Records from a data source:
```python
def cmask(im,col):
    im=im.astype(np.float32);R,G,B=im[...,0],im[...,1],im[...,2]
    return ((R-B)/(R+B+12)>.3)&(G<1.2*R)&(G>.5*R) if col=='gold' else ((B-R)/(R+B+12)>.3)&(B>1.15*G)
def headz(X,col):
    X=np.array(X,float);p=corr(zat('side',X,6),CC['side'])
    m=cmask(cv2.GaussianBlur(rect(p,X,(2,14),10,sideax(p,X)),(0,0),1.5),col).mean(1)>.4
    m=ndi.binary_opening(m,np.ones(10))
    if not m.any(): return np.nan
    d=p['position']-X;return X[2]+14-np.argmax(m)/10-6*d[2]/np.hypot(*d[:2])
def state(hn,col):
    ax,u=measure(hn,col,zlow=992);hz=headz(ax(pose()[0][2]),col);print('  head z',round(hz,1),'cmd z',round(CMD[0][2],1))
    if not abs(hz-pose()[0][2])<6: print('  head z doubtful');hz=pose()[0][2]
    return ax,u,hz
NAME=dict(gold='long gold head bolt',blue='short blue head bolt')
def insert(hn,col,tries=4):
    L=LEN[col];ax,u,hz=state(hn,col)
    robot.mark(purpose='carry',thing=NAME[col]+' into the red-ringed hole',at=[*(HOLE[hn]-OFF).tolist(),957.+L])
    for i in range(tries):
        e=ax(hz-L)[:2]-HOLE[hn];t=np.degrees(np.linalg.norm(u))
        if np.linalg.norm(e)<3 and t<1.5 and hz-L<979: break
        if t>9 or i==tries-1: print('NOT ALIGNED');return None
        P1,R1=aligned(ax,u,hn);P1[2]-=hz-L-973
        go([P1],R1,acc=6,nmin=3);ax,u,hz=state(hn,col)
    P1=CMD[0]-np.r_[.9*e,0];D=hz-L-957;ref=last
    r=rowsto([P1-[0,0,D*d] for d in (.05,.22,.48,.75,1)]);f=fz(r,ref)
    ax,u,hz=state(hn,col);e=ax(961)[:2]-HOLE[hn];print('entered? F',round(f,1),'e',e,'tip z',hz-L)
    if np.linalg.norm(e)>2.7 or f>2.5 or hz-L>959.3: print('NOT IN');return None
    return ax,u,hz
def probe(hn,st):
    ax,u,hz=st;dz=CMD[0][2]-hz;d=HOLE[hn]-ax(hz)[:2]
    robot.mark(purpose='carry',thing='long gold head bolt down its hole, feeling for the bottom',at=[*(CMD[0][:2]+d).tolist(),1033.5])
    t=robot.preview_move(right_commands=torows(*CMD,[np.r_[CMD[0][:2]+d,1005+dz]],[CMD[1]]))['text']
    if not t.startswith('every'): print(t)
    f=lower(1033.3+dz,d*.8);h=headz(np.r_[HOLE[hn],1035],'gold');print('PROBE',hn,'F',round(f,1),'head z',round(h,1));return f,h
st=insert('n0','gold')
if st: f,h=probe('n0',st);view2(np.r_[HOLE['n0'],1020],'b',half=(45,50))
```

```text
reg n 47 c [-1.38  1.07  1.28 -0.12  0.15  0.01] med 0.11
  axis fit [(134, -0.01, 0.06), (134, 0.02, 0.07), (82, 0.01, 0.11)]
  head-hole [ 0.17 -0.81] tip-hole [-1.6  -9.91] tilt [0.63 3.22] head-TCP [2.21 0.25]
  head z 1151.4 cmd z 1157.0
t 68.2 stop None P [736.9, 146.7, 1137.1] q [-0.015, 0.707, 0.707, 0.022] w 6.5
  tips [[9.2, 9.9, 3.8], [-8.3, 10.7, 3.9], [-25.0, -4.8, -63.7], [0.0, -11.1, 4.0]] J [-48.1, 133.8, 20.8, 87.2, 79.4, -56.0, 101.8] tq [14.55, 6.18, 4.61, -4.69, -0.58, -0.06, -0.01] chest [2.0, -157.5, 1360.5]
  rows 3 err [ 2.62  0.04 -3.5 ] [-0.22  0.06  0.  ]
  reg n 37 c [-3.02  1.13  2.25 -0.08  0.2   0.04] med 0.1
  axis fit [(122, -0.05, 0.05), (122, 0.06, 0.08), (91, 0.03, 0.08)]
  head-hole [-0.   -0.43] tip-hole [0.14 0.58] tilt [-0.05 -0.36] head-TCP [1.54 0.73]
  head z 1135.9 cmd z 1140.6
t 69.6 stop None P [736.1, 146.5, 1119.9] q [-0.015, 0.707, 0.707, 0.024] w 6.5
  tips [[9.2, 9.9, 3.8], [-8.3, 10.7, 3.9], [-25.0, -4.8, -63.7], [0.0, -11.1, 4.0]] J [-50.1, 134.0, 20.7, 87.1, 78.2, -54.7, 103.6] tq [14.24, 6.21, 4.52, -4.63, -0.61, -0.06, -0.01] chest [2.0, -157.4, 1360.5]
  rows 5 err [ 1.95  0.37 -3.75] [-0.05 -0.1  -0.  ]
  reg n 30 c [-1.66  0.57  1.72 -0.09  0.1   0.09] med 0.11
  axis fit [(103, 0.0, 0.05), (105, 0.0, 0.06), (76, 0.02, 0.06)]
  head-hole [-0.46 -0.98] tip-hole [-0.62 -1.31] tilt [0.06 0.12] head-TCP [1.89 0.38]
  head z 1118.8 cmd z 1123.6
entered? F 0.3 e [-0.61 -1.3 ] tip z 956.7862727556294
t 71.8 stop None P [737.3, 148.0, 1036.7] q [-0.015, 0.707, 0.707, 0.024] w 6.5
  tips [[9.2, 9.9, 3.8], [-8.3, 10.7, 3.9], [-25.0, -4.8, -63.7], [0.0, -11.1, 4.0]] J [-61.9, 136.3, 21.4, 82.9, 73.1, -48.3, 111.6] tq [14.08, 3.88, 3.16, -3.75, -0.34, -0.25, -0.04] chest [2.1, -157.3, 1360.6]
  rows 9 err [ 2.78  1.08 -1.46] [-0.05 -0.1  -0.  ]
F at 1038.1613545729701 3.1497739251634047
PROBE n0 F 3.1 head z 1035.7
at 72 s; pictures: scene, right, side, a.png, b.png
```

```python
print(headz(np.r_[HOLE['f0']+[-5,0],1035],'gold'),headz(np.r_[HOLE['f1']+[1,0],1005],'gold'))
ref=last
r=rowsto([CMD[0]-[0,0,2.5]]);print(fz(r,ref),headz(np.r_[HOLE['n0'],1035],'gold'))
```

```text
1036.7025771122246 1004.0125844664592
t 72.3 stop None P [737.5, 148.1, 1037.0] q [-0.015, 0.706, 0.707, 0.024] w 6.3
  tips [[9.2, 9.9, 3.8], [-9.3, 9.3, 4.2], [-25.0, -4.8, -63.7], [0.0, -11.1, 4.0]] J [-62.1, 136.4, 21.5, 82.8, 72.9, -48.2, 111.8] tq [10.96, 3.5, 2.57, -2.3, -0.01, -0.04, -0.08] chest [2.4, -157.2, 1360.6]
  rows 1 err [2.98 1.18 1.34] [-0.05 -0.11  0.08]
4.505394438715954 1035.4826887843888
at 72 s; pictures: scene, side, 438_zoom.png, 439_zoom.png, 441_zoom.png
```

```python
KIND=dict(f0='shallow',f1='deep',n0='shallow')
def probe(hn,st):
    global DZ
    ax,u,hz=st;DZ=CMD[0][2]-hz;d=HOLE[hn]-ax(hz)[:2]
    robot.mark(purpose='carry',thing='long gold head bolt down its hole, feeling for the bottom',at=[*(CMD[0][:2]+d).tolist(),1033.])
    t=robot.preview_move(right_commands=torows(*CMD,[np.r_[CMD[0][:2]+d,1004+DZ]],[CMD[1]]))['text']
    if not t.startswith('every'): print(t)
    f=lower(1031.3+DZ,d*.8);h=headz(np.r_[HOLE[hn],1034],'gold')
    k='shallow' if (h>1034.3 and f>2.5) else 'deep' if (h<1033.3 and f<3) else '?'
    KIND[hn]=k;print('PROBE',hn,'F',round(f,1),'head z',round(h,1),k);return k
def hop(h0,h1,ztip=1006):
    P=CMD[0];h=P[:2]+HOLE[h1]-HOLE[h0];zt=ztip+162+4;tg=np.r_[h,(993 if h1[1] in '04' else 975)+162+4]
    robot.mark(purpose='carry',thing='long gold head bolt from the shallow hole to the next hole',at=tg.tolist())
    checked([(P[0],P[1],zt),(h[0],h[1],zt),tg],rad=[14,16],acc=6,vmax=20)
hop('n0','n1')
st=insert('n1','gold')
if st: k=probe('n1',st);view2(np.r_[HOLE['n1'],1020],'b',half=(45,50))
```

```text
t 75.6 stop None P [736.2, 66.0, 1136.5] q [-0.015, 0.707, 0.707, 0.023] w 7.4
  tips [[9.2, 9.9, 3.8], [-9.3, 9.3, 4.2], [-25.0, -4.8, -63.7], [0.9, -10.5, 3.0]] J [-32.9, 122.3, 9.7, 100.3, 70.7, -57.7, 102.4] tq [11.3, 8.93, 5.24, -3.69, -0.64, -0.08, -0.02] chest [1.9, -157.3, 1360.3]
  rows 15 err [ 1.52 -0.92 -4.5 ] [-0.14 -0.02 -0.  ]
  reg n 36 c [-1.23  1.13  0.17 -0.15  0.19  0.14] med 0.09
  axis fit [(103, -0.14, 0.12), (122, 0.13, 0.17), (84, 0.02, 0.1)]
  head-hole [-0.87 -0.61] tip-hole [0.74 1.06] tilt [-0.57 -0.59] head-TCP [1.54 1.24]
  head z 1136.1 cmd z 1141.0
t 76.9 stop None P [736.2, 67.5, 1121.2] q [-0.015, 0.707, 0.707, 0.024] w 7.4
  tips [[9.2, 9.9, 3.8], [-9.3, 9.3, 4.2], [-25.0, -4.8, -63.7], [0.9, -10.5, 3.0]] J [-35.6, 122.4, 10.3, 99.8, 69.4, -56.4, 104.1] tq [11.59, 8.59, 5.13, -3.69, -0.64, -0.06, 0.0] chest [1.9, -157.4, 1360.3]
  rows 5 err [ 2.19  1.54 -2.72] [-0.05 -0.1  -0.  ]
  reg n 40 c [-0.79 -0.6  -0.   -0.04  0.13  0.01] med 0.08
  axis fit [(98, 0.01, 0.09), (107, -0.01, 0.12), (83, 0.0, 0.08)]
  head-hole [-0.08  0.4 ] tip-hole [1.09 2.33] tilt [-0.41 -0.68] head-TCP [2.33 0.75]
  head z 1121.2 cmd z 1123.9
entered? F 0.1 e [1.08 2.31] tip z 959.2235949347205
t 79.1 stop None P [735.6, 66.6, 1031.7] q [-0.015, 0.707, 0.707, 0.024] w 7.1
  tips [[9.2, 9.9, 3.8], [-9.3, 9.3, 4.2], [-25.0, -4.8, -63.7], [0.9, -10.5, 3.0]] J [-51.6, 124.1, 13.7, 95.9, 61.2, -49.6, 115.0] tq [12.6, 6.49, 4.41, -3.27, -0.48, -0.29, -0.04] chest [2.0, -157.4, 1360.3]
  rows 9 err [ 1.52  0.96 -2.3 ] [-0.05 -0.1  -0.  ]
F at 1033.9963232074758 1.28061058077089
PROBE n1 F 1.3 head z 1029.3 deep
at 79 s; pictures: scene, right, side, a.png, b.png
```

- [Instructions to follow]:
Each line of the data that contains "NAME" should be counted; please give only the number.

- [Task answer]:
2